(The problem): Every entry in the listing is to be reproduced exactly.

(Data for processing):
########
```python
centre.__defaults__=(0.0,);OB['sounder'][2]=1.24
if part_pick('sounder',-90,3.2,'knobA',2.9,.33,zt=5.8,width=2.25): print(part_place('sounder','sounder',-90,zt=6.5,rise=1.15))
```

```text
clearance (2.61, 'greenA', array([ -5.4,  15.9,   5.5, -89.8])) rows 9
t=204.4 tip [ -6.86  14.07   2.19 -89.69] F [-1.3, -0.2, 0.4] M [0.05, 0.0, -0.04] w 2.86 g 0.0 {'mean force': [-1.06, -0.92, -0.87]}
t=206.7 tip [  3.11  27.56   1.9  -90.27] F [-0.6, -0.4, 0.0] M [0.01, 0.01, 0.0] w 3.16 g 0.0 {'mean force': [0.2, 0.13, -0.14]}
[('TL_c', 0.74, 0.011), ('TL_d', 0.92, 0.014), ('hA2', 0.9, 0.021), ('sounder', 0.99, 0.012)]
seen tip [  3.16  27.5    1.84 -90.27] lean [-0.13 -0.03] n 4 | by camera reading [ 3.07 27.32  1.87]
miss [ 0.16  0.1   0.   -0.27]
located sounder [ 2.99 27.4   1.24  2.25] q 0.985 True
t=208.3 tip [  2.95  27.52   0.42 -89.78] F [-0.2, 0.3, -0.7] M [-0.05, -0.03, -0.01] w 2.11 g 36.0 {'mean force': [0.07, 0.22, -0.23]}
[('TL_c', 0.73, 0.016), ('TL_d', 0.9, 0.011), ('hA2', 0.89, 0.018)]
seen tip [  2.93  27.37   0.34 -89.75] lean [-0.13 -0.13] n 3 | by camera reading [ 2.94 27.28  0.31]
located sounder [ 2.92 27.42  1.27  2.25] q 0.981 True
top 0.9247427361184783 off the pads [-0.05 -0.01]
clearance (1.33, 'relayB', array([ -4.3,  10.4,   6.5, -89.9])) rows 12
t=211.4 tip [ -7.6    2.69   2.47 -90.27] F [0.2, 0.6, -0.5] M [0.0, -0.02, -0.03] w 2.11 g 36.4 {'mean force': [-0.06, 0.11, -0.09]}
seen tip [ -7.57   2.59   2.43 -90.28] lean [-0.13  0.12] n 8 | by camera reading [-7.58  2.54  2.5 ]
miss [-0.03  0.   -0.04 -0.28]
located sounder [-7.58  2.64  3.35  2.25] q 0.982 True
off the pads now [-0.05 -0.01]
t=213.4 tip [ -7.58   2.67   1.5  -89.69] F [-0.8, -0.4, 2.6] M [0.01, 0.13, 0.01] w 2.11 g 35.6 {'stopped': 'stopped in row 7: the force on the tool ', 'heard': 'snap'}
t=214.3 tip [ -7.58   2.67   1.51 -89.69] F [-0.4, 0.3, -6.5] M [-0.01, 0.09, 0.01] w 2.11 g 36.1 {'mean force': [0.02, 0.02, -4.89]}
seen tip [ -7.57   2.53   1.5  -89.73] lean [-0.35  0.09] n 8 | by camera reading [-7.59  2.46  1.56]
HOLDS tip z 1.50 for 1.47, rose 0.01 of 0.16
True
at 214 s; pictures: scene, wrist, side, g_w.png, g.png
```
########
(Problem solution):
```python
centre.__defaults__=(0.0,);OB['sounder'][2]=1.24
if part_pick('sounder',-90,3.2,'knobA',2.9,.33,zt=5.8,width=2.25): print(part_place('sounder','sounder',-90,zt=6.5,rise=1.15))
```

```text
clearance (2.61, 'greenA', array([ -5.4,  15.9,   5.5, -89.8])) rows 9
t=204.4 tip [ -6.86  14.07   2.19 -89.69] F [-1.3, -0.2, 0.4] M [0.05, 0.0, -0.04] w 2.86 g 0.0 {'mean force': [-1.06, -0.92, -0.87]}
t=206.7 tip [  3.11  27.56   1.9  -90.27] F [-0.6, -0.4, 0.0] M [0.01, 0.01, 0.0] w 3.16 g 0.0 {'mean force': [0.2, 0.13, -0.14]}
[('TL_c', 0.74, 0.011), ('TL_d', 0.92, 0.014), ('hA2', 0.9, 0.021), ('sounder', 0.99, 0.012)]
seen tip [  3.16  27.5    1.84 -90.27] lean [-0.13 -0.03] n 4 | by camera reading [ 3.07 27.32  1.87]
miss [ 0.16  0.1   0.   -0.27]
located sounder [ 2.99 27.4   1.24  2.25] q 0.985 True
t=208.3 tip [  2.95  27.52   0.42 -89.78] F [-0.2, 0.3, -0.7] M [-0.05, -0.03, -0.01] w 2.11 g 36.0 {'mean force': [0.07, 0.22, -0.23]}
[('TL_c', 0.73, 0.016), ('TL_d', 0.9, 0.011), ('hA2', 0.89, 0.018)]
seen tip [  2.93  27.37   0.34 -89.75] lean [-0.13 -0.13] n 3 | by camera reading [ 2.94 27.28  0.31]
located sounder [ 2.92 27.42  1.27  2.25] q 0.981 True
top 0.9247427361184783 off the pads [-0.05 -0.01]
clearance (1.33, 'relayB', array([ -4.3,  10.4,   6.5, -89.9])) rows 12
t=211.4 tip [ -7.6    2.69   2.47 -90.27] F [0.2, 0.6, -0.5] M [0.0, -0.02, -0.03] w 2.11 g 36.4 {'mean force': [-0.06, 0.11, -0.09]}
seen tip [ -7.57   2.59   2.43 -90.28] lean [-0.13  0.12] n 8 | by camera reading [-7.58  2.54  2.5 ]
miss [-0.03  0.   -0.04 -0.28]
located sounder [-7.58  2.64  3.35  2.25] q 0.982 True
off the pads now [-0.05 -0.01]
t=213.4 tip [ -7.58   2.67   1.5  -89.69] F [-0.8, -0.4, 2.6] M [0.01, 0.13, 0.01] w 2.11 g 35.6 {'stopped': 'stopped in row 7: the force on the tool ', 'heard': 'snap'}
t=214.3 tip [ -7.58   2.67   1.51 -89.69] F [-0.4, 0.3, -6.5] M [-0.01, 0.09, 0.01] w 2.11 g 36.1 {'mean force': [0.02, 0.02, -4.89]}
seen tip [ -7.57   2.53   1.5  -89.73] lean [-0.35  0.09] n 8 | by camera reading [-7.59  2.46  1.56]
HOLDS tip z 1.50 for 1.47, rose 0.01 of 0.16
True
at 214 s; pictures: scene, wrist, side, g_w.png, g.png
```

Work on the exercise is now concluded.